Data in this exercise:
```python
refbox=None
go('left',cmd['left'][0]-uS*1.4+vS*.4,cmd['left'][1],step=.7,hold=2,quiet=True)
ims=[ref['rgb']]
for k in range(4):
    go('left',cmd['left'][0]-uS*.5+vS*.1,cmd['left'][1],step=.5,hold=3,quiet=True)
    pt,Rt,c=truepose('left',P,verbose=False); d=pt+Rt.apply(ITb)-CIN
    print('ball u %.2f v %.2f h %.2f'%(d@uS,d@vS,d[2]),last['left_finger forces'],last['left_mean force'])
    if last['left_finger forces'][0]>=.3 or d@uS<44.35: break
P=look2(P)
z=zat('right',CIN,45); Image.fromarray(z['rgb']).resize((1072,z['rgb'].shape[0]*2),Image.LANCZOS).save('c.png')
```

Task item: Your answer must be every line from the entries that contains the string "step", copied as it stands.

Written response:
go('left',cmd['left'][0]-uS*1.4+vS*.4,cmd['left'][1],step=.7,hold=2,quiet=True)
    go('left',cmd['left'][0]-uS*.5+vS*.1,cmd['left'][1],step=.5,hold=3,quiet=True)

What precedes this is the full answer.